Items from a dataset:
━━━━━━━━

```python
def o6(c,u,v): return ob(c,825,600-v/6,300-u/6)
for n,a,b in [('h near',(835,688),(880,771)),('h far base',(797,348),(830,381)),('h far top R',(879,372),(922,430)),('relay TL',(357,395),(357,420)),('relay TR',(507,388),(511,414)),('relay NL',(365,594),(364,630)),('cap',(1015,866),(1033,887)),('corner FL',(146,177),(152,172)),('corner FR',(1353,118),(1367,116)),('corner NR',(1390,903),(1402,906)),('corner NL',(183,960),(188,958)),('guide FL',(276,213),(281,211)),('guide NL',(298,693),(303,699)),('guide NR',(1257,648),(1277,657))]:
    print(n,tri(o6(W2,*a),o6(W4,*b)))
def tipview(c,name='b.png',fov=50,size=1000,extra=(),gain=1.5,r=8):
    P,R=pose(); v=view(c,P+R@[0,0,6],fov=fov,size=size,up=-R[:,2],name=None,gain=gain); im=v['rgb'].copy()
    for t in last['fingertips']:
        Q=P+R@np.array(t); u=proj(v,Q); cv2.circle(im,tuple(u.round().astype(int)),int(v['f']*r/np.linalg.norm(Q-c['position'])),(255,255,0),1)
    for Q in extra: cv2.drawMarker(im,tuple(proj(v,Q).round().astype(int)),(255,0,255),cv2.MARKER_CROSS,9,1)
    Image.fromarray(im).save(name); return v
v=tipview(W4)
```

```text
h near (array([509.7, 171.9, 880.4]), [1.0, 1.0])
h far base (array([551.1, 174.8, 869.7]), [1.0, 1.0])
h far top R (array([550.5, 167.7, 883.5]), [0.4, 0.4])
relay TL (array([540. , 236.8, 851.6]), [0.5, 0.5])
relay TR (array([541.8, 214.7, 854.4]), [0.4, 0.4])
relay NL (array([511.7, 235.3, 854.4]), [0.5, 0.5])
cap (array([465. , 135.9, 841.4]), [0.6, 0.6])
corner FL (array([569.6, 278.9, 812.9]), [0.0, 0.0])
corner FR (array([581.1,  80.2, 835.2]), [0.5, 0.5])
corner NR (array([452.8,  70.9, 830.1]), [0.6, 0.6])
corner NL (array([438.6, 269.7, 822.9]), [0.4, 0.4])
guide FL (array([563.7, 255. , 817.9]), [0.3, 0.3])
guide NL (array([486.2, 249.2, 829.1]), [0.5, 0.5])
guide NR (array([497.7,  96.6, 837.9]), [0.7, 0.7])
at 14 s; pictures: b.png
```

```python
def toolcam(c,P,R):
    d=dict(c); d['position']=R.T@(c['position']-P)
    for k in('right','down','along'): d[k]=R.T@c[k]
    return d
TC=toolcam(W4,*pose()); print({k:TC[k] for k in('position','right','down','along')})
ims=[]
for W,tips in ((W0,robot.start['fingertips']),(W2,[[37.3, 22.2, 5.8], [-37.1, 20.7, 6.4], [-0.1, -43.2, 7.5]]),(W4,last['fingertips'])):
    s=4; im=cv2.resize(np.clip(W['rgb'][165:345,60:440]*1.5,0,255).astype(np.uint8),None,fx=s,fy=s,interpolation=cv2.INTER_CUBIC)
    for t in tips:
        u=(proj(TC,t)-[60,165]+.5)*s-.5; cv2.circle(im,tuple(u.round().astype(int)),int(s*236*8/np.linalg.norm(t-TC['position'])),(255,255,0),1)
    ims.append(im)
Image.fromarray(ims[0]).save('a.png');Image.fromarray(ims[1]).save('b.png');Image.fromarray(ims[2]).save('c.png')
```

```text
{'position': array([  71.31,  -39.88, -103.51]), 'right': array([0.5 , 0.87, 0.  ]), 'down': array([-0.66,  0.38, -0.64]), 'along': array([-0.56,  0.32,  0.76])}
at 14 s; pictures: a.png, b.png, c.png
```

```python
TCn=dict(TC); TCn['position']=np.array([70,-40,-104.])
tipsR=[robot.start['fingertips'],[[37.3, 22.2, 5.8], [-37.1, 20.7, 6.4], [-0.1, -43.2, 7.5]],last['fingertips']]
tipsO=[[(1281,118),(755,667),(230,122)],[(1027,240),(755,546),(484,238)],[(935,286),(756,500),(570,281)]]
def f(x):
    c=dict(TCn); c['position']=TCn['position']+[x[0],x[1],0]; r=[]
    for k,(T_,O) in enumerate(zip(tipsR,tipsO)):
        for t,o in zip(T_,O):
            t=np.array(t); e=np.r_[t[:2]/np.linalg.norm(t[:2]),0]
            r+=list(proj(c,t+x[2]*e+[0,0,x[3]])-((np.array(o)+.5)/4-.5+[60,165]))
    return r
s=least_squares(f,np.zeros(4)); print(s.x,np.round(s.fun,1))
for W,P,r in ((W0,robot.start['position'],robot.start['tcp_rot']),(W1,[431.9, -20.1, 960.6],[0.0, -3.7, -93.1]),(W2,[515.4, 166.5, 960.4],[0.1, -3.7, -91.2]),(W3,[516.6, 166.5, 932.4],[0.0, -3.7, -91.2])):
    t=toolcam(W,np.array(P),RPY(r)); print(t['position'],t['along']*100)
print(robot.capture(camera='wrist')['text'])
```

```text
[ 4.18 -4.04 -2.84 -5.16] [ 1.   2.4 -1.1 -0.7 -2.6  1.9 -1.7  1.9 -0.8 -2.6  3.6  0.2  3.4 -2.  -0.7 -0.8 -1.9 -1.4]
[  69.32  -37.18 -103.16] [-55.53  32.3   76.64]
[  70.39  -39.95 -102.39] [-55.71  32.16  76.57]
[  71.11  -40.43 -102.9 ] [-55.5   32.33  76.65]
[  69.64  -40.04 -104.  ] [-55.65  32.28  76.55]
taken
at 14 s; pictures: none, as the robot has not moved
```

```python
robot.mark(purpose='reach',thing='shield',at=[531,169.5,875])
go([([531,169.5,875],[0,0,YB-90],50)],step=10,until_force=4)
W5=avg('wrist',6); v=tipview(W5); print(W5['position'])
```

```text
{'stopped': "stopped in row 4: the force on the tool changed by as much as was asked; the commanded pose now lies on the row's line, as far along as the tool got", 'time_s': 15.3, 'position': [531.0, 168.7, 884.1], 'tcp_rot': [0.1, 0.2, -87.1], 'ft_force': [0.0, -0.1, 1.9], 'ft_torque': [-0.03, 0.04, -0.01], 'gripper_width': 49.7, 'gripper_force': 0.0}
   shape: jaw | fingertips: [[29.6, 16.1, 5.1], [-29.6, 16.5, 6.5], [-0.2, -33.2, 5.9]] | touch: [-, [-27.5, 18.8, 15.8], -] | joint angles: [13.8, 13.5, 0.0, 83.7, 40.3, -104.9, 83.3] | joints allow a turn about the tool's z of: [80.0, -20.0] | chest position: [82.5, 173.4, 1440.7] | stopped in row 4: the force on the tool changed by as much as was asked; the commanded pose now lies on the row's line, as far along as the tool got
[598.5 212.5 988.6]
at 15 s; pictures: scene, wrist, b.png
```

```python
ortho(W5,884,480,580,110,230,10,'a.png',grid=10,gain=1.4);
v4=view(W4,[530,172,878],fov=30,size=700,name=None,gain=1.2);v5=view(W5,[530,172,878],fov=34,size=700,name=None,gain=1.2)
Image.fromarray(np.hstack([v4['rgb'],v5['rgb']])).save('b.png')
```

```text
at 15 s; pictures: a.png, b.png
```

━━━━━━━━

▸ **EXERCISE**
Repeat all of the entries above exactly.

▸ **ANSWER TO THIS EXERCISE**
```python
def o6(c,u,v): return ob(c,825,600-v/6,300-u/6)
for n,a,b in [('h near',(835,688),(880,771)),('h far base',(797,348),(830,381)),('h far top R',(879,372),(922,430)),('relay TL',(357,395),(357,420)),('relay TR',(507,388),(511,414)),('relay NL',(365,594),(364,630)),('cap',(1015,866),(1033,887)),('corner FL',(146,177),(152,172)),('corner FR',(1353,118),(1367,116)),('corner NR',(1390,903),(1402,906)),('corner NL',(183,960),(188,958)),('guide FL',(276,213),(281,211)),('guide NL',(298,693),(303,699)),('guide NR',(1257,648),(1277,657))]:
    print(n,tri(o6(W2,*a),o6(W4,*b)))
def tipview(c,name='b.png',fov=50,size=1000,extra=(),gain=1.5,r=8):
    P,R=pose(); v=view(c,P+R@[0,0,6],fov=fov,size=size,up=-R[:,2],name=None,gain=gain); im=v['rgb'].copy()
    for t in last['fingertips']:
        Q=P+R@np.array(t); u=proj(v,Q); cv2.circle(im,tuple(u.round().astype(int)),int(v['f']*r/np.linalg.norm(Q-c['position'])),(255,255,0),1)
    for Q in extra: cv2.drawMarker(im,tuple(proj(v,Q).round().astype(int)),(255,0,255),cv2.MARKER_CROSS,9,1)
    Image.fromarray(im).save(name); return v
v=tipview(W4)
```

```text
h near (array([509.7, 171.9, 880.4]), [1.0, 1.0])
h far base (array([551.1, 174.8, 869.7]), [1.0, 1.0])
h far top R (array([550.5, 167.7, 883.5]), [0.4, 0.4])
relay TL (array([540. , 236.8, 851.6]), [0.5, 0.5])
relay TR (array([541.8, 214.7, 854.4]), [0.4, 0.4])
relay NL (array([511.7, 235.3, 854.4]), [0.5, 0.5])
cap (array([465. , 135.9, 841.4]), [0.6, 0.6])
corner FL (array([569.6, 278.9, 812.9]), [0.0, 0.0])
corner FR (array([581.1,  80.2, 835.2]), [0.5, 0.5])
corner NR (array([452.8,  70.9, 830.1]), [0.6, 0.6])
corner NL (array([438.6, 269.7, 822.9]), [0.4, 0.4])
guide FL (array([563.7, 255. , 817.9]), [0.3, 0.3])
guide NL (array([486.2, 249.2, 829.1]), [0.5, 0.5])
guide NR (array([497.7,  96.6, 837.9]), [0.7, 0.7])
at 14 s; pictures: b.png
```

```python
def toolcam(c,P,R):
    d=dict(c); d['position']=R.T@(c['position']-P)
    for k in('right','down','along'): d[k]=R.T@c[k]
    return d
TC=toolcam(W4,*pose()); print({k:TC[k] for k in('position','right','down','along')})
ims=[]
for W,tips in ((W0,robot.start['fingertips']),(W2,[[37.3, 22.2, 5.8], [-37.1, 20.7, 6.4], [-0.1, -43.2, 7.5]]),(W4,last['fingertips'])):
    s=4; im=cv2.resize(np.clip(W['rgb'][165:345,60:440]*1.5,0,255).astype(np.uint8),None,fx=s,fy=s,interpolation=cv2.INTER_CUBIC)
    for t in tips:
        u=(proj(TC,t)-[60,165]+.5)*s-.5; cv2.circle(im,tuple(u.round().astype(int)),int(s*236*8/np.linalg.norm(t-TC['position'])),(255,255,0),1)
    ims.append(im)
Image.fromarray(ims[0]).save('a.png');Image.fromarray(ims[1]).save('b.png');Image.fromarray(ims[2]).save('c.png')
```

```text
{'position': array([  71.31,  -39.88, -103.51]), 'right': array([0.5 , 0.87, 0.  ]), 'down': array([-0.66,  0.38, -0.64]), 'along': array([-0.56,  0.32,  0.76])}
at 14 s; pictures: a.png, b.png, c.png
```

```python
TCn=dict(TC); TCn['position']=np.array([70,-40,-104.])
tipsR=[robot.start['fingertips'],[[37.3, 22.2, 5.8], [-37.1, 20.7, 6.4], [-0.1, -43.2, 7.5]],last['fingertips']]
tipsO=[[(1281,118),(755,667),(230,122)],[(1027,240),(755,546),(484,238)],[(935,286),(756,500),(570,281)]]
def f(x):
    c=dict(TCn); c['position']=TCn['position']+[x[0],x[1],0]; r=[]
    for k,(T_,O) in enumerate(zip(tipsR,tipsO)):
        for t,o in zip(T_,O):
            t=np.array(t); e=np.r_[t[:2]/np.linalg.norm(t[:2]),0]
            r+=list(proj(c,t+x[2]*e+[0,0,x[3]])-((np.array(o)+.5)/4-.5+[60,165]))
    return r
s=least_squares(f,np.zeros(4)); print(s.x,np.round(s.fun,1))
for W,P,r in ((W0,robot.start['position'],robot.start['tcp_rot']),(W1,[431.9, -20.1, 960.6],[0.0, -3.7, -93.1]),(W2,[515.4, 166.5, 960.4],[0.1, -3.7, -91.2]),(W3,[516.6, 166.5, 932.4],[0.0, -3.7, -91.2])):
    t=toolcam(W,np.array(P),RPY(r)); print(t['position'],t['along']*100)
print(robot.capture(camera='wrist')['text'])
```

```text
[ 4.18 -4.04 -2.84 -5.16] [ 1.   2.4 -1.1 -0.7 -2.6  1.9 -1.7  1.9 -0.8 -2.6  3.6  0.2  3.4 -2.  -0.7 -0.8 -1.9 -1.4]
[  69.32  -37.18 -103.16] [-55.53  32.3   76.64]
[  70.39  -39.95 -102.39] [-55.71  32.16  76.57]
[  71.11  -40.43 -102.9 ] [-55.5   32.33  76.65]
[  69.64  -40.04 -104.  ] [-55.65  32.28  76.55]
taken
at 14 s; pictures: none, as the robot has not moved
```

```python
robot.mark(purpose='reach',thing='shield',at=[531,169.5,875])
go([([531,169.5,875],[0,0,YB-90],50)],step=10,until_force=4)
W5=avg('wrist',6); v=tipview(W5); print(W5['position'])
```

```text
{'stopped': "stopped in row 4: the force on the tool changed by as much as was asked; the commanded pose now lies on the row's line, as far along as the tool got", 'time_s': 15.3, 'position': [531.0, 168.7, 884.1], 'tcp_rot': [0.1, 0.2, -87.1], 'ft_force': [0.0, -0.1, 1.9], 'ft_torque': [-0.03, 0.04, -0.01], 'gripper_width': 49.7, 'gripper_force': 0.0}
   shape: jaw | fingertips: [[29.6, 16.1, 5.1], [-29.6, 16.5, 6.5], [-0.2, -33.2, 5.9]] | touch: [-, [-27.5, 18.8, 15.8], -] | joint angles: [13.8, 13.5, 0.0, 83.7, 40.3, -104.9, 83.3] | joints allow a turn about the tool's z of: [80.0, -20.0] | chest position: [82.5, 173.4, 1440.7] | stopped in row 4: the force on the tool changed by as much as was asked; the commanded pose now lies on the row's line, as far along as the tool got
[598.5 212.5 988.6]
at 15 s; pictures: scene, wrist, b.png
```

```python
ortho(W5,884,480,580,110,230,10,'a.png',grid=10,gain=1.4);
v4=view(W4,[530,172,878],fov=30,size=700,name=None,gain=1.2);v5=view(W5,[530,172,878],fov=34,size=700,name=None,gain=1.2)
Image.fromarray(np.hstack([v4['rgb'],v5['rgb']])).save('b.png')
```

```text
at 15 s; pictures: a.png, b.png
```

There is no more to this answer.